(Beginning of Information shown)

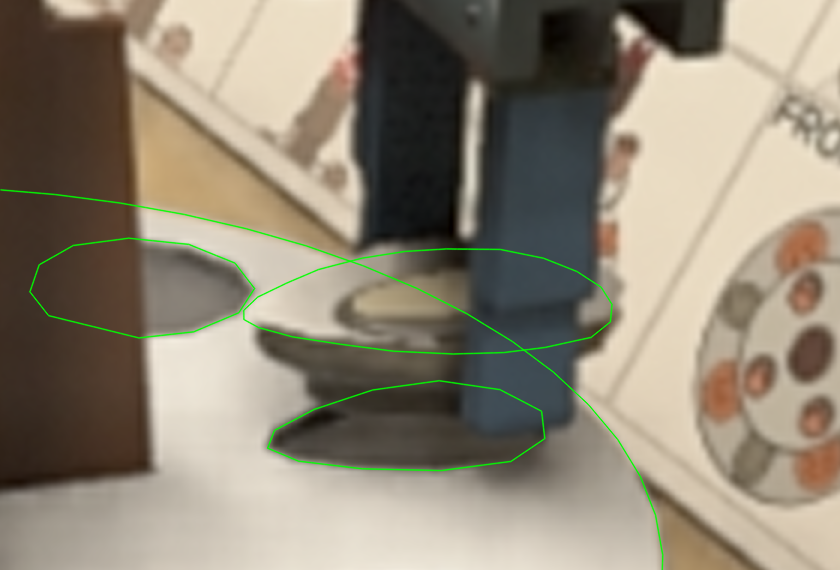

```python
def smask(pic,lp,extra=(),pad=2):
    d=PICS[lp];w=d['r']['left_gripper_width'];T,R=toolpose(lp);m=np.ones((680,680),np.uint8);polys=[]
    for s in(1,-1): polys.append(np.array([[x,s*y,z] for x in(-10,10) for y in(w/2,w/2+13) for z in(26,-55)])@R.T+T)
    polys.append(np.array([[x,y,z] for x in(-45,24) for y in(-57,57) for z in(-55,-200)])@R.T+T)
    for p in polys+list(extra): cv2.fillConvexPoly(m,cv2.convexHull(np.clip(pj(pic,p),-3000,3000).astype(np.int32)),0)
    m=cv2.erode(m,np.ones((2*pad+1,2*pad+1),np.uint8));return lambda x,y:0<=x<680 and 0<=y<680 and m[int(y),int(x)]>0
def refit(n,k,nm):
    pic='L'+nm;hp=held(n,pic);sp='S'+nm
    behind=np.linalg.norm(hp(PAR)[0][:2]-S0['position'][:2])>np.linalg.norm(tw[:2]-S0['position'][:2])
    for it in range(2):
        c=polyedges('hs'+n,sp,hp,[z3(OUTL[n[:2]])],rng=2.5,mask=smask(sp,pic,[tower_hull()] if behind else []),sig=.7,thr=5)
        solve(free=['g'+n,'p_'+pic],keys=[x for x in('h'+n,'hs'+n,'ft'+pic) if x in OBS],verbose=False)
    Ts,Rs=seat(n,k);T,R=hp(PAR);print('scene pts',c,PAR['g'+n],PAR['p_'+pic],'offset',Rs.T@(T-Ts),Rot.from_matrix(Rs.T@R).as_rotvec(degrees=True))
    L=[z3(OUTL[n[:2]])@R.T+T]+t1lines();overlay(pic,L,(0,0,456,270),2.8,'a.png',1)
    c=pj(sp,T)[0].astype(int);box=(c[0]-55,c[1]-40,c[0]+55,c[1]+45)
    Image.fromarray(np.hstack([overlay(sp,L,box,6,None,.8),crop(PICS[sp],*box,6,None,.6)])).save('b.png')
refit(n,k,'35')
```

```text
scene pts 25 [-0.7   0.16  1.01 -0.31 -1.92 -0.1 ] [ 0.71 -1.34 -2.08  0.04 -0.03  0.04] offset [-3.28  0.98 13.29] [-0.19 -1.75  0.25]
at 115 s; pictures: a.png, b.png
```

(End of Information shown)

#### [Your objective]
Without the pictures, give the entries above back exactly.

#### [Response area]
```python
def smask(pic,lp,extra=(),pad=2):
    d=PICS[lp];w=d['r']['left_gripper_width'];T,R=toolpose(lp);m=np.ones((680,680),np.uint8);polys=[]
    for s in(1,-1): polys.append(np.array([[x,s*y,z] for x in(-10,10) for y in(w/2,w/2+13) for z in(26,-55)])@R.T+T)
    polys.append(np.array([[x,y,z] for x in(-45,24) for y in(-57,57) for z in(-55,-200)])@R.T+T)
    for p in polys+list(extra): cv2.fillConvexPoly(m,cv2.convexHull(np.clip(pj(pic,p),-3000,3000).astype(np.int32)),0)
    m=cv2.erode(m,np.ones((2*pad+1,2*pad+1),np.uint8));return lambda x,y:0<=x<680 and 0<=y<680 and m[int(y),int(x)]>0
def refit(n,k,nm):
    pic='L'+nm;hp=held(n,pic);sp='S'+nm
    behind=np.linalg.norm(hp(PAR)[0][:2]-S0['position'][:2])>np.linalg.norm(tw[:2]-S0['position'][:2])
    for it in range(2):
        c=polyedges('hs'+n,sp,hp,[z3(OUTL[n[:2]])],rng=2.5,mask=smask(sp,pic,[tower_hull()] if behind else []),sig=.7,thr=5)
        solve(free=['g'+n,'p_'+pic],keys=[x for x in('h'+n,'hs'+n,'ft'+pic) if x in OBS],verbose=False)
    Ts,Rs=seat(n,k);T,R=hp(PAR);print('scene pts',c,PAR['g'+n],PAR['p_'+pic],'offset',Rs.T@(T-Ts),Rot.from_matrix(Rs.T@R).as_rotvec(degrees=True))
    L=[z3(OUTL[n[:2]])@R.T+T]+t1lines();overlay(pic,L,(0,0,456,270),2.8,'a.png',1)
    c=pj(sp,T)[0].astype(int);box=(c[0]-55,c[1]-40,c[0]+55,c[1]+45)
    Image.fromarray(np.hstack([overlay(sp,L,box,6,None,.8),crop(PICS[sp],*box,6,None,.6)])).save('b.png')
refit(n,k,'35')
```

```text
scene pts 25 [-0.7   0.16  1.01 -0.31 -1.92 -0.1 ] [ 0.71 -1.34 -2.08  0.04 -0.03  0.04] offset [-3.28  0.98 13.29] [-0.19 -1.75  0.25]
at 115 s; pictures: a.png, b.png
```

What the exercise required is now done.